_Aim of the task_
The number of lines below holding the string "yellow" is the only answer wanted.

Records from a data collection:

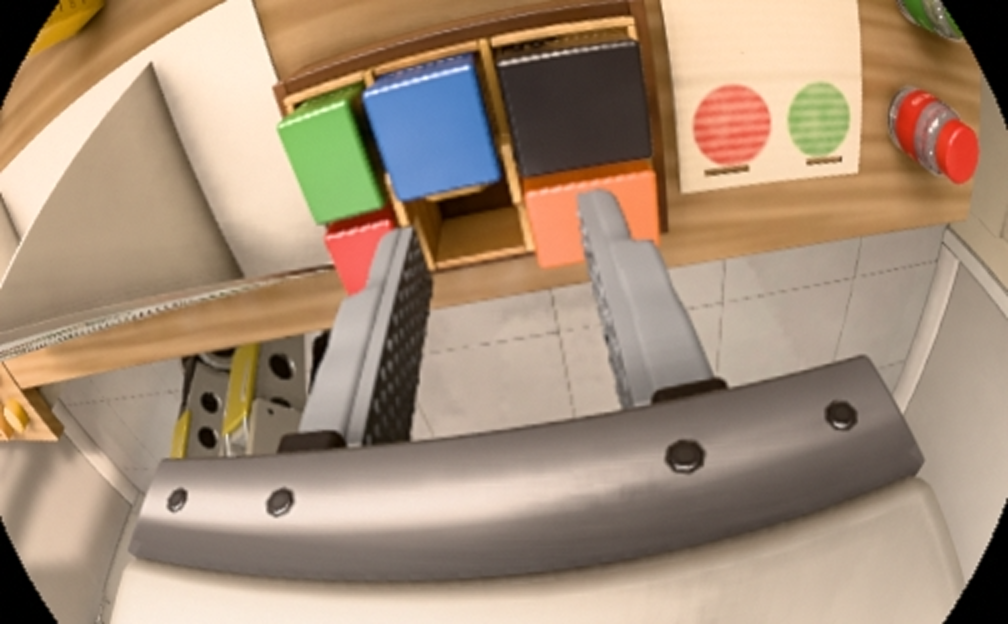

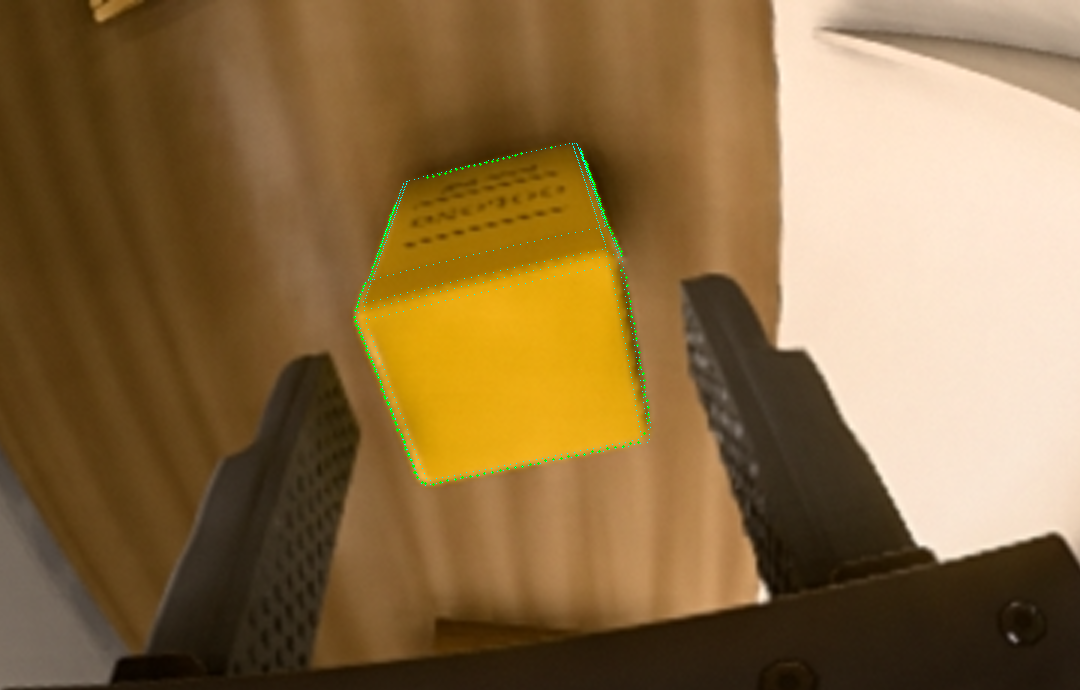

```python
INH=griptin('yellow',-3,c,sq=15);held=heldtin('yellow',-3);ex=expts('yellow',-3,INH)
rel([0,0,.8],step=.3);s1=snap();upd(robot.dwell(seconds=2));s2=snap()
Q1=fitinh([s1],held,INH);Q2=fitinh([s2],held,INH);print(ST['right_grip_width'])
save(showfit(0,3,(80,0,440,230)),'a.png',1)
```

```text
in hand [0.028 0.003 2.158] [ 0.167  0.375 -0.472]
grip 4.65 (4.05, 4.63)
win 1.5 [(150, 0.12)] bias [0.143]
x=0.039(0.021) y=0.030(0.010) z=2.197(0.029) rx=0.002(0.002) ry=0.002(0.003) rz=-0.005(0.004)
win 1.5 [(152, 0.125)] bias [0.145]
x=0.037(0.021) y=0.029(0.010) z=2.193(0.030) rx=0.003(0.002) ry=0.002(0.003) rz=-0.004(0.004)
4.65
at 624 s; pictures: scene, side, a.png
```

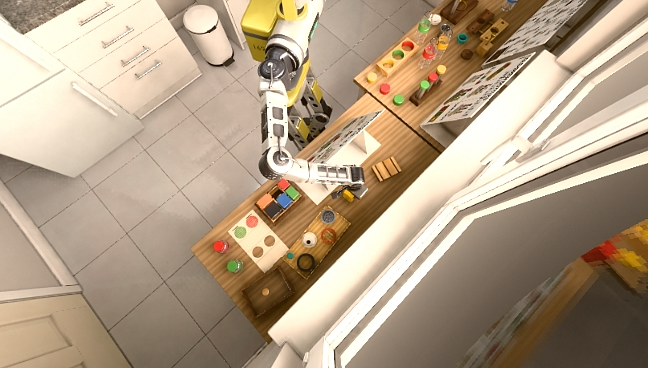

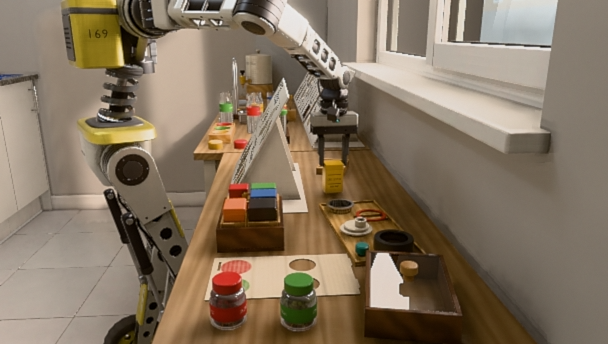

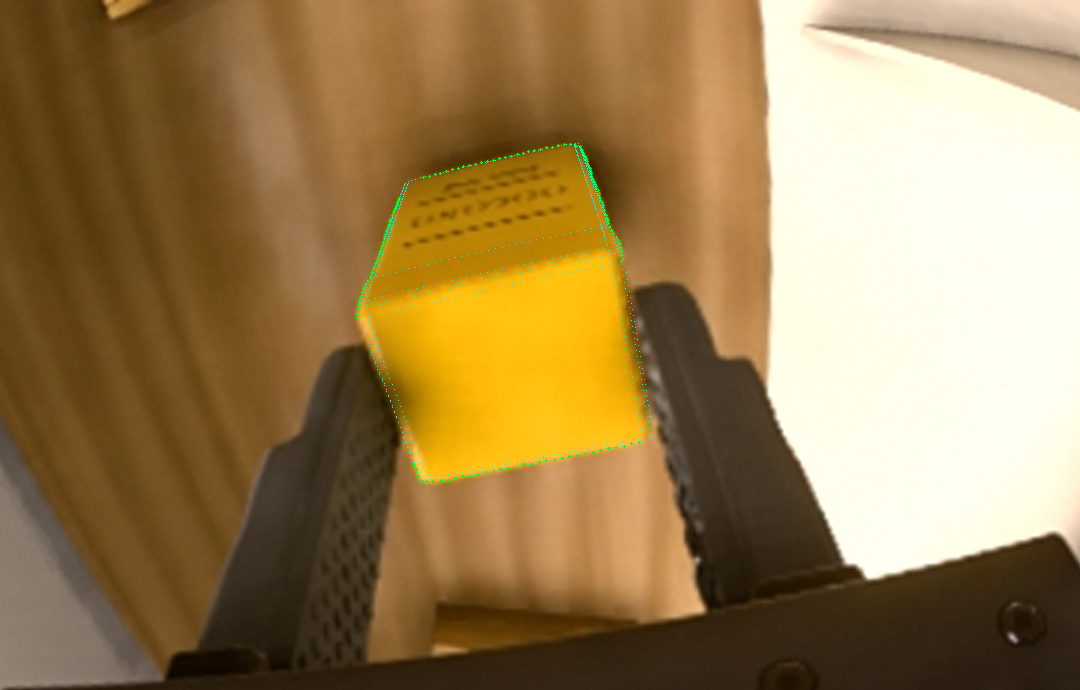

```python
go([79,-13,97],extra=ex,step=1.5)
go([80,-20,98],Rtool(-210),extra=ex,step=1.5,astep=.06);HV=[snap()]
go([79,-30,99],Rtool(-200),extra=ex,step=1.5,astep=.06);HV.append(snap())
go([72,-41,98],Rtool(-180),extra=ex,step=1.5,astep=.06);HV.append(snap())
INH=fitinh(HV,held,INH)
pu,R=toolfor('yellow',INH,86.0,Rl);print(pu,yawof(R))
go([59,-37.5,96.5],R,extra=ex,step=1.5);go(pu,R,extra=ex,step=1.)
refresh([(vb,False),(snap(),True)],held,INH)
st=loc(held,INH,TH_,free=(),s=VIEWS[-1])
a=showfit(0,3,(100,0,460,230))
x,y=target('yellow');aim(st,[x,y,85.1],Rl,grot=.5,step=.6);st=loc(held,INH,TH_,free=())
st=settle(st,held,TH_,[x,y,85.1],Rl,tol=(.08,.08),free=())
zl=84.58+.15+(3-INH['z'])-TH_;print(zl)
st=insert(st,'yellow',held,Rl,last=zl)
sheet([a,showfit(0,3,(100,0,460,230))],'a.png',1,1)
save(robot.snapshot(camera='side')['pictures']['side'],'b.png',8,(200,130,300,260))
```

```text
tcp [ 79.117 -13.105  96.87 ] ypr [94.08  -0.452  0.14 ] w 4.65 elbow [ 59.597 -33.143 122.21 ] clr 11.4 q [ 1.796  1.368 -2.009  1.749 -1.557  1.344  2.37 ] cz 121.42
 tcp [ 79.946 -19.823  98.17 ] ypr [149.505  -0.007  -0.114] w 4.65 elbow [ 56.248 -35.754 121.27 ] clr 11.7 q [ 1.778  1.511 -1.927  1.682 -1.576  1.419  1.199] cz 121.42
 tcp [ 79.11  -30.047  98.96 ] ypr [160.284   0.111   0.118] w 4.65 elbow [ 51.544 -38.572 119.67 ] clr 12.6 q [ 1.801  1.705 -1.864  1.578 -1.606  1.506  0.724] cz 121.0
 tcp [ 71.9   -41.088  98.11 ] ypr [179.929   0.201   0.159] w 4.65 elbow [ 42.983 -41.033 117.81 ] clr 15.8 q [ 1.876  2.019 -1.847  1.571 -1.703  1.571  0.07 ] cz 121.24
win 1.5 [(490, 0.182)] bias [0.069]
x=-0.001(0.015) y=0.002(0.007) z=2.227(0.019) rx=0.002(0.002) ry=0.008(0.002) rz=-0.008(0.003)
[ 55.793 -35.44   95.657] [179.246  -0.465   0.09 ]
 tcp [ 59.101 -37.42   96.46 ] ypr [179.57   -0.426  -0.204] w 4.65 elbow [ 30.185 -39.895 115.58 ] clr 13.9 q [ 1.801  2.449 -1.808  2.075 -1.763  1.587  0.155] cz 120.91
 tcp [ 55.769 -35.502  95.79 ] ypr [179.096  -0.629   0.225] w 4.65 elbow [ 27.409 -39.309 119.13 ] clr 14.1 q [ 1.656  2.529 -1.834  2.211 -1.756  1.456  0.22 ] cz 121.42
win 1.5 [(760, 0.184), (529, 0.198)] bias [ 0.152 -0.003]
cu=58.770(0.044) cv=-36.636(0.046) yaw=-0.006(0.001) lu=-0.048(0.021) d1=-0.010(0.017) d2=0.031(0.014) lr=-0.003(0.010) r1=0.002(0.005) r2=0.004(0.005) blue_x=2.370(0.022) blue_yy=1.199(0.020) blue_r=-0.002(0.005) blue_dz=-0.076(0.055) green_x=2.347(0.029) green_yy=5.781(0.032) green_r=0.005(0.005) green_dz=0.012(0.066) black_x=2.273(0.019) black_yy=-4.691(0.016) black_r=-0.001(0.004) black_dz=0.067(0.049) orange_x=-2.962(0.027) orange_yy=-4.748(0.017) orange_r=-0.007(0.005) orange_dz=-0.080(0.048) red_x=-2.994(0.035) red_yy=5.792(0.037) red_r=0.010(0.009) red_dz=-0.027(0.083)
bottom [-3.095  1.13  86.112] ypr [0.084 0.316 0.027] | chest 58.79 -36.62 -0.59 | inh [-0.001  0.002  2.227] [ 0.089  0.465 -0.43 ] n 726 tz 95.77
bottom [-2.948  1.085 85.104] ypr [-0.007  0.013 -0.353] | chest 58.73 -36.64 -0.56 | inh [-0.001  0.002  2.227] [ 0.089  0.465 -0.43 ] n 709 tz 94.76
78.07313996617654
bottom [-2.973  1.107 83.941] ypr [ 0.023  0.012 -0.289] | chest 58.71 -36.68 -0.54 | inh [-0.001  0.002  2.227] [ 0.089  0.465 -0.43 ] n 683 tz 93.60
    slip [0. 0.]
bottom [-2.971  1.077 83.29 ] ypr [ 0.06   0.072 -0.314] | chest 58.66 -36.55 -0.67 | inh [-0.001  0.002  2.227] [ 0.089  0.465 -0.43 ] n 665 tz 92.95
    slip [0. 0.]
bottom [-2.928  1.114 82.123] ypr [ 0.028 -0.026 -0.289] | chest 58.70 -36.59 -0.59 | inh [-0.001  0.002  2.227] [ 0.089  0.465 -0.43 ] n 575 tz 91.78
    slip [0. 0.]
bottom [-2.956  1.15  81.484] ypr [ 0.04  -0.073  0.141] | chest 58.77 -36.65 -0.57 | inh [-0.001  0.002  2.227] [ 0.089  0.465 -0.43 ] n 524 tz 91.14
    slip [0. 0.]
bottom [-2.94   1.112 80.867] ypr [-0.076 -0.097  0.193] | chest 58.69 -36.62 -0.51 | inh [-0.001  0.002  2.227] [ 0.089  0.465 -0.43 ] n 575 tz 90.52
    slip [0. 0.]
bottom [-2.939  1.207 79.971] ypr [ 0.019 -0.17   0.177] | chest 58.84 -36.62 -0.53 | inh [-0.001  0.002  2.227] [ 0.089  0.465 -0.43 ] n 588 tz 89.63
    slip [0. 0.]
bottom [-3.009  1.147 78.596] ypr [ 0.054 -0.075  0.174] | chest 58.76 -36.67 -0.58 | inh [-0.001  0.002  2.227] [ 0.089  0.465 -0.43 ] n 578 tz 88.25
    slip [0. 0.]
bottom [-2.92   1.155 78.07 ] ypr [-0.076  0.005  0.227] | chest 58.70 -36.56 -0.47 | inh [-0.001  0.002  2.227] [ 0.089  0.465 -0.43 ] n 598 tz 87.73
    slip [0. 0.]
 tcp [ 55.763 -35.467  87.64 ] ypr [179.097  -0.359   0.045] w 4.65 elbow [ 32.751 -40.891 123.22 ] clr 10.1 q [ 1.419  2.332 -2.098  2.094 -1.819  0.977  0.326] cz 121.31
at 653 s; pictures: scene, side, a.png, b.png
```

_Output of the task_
4